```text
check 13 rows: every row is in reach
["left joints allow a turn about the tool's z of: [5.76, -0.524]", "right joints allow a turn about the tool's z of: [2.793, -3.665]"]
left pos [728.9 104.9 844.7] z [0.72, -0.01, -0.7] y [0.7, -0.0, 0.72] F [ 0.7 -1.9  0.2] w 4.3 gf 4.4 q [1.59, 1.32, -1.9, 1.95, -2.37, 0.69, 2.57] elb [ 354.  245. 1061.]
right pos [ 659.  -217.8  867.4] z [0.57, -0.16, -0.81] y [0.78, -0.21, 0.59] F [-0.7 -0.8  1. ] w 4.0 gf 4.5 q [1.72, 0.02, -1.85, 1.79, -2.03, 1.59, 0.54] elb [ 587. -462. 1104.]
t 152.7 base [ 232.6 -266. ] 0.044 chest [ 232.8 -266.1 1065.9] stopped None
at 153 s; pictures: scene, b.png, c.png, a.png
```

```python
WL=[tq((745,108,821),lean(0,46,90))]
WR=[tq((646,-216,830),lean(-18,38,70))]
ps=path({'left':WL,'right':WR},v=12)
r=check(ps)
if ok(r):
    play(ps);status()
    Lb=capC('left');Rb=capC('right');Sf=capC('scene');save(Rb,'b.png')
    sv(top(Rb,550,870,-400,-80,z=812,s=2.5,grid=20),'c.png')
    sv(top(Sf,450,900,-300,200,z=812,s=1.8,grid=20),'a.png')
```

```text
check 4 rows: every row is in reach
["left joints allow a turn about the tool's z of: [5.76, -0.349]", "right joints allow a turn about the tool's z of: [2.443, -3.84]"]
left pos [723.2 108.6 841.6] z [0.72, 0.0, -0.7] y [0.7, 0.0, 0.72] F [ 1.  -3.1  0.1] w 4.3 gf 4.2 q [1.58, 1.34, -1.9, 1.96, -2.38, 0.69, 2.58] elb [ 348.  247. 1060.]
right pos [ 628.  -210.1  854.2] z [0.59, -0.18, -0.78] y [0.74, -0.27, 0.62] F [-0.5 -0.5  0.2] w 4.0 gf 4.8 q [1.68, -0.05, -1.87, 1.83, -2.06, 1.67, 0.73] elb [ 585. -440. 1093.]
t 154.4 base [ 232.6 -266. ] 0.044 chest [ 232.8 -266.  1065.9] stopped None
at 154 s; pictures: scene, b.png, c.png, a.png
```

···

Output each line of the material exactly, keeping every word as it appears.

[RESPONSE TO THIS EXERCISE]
```text
check 13 rows: every row is in reach
["left joints allow a turn about the tool's z of: [5.76, -0.524]", "right joints allow a turn about the tool's z of: [2.793, -3.665]"]
left pos [728.9 104.9 844.7] z [0.72, -0.01, -0.7] y [0.7, -0.0, 0.72] F [ 0.7 -1.9  0.2] w 4.3 gf 4.4 q [1.59, 1.32, -1.9, 1.95, -2.37, 0.69, 2.57] elb [ 354.  245. 1061.]
right pos [ 659.  -217.8  867.4] z [0.57, -0.16, -0.81] y [0.78, -0.21, 0.59] F [-0.7 -0.8  1. ] w 4.0 gf 4.5 q [1.72, 0.02, -1.85, 1.79, -2.03, 1.59, 0.54] elb [ 587. -462. 1104.]
t 152.7 base [ 232.6 -266. ] 0.044 chest [ 232.8 -266.1 1065.9] stopped None
at 153 s; pictures: scene, b.png, c.png, a.png
```

```python
WL=[tq((745,108,821),lean(0,46,90))]
WR=[tq((646,-216,830),lean(-18,38,70))]
ps=path({'left':WL,'right':WR},v=12)
r=check(ps)
if ok(r):
    play(ps);status()
    Lb=capC('left');Rb=capC('right');Sf=capC('scene');save(Rb,'b.png')
    sv(top(Rb,550,870,-400,-80,z=812,s=2.5,grid=20),'c.png')
    sv(top(Sf,450,900,-300,200,z=812,s=1.8,grid=20),'a.png')
```

```text
check 4 rows: every row is in reach
["left joints allow a turn about the tool's z of: [5.76, -0.349]", "right joints allow a turn about the tool's z of: [2.443, -3.84]"]
left pos [723.2 108.6 841.6] z [0.72, 0.0, -0.7] y [0.7, 0.0, 0.72] F [ 1.  -3.1  0.1] w 4.3 gf 4.2 q [1.58, 1.34, -1.9, 1.96, -2.38, 0.69, 2.58] elb [ 348.  247. 1060.]
right pos [ 628.  -210.1  854.2] z [0.59, -0.18, -0.78] y [0.74, -0.27, 0.62] F [-0.5 -0.5  0.2] w 4.0 gf 4.8 q [1.68, -0.05, -1.87, 1.83, -2.06, 1.67, 0.73] elb [ 585. -440. 1093.]
t 154.4 base [ 232.6 -266. ] 0.044 chest [ 232.8 -266.  1065.9] stopped None
at 154 s; pictures: scene, b.png, c.png, a.png
```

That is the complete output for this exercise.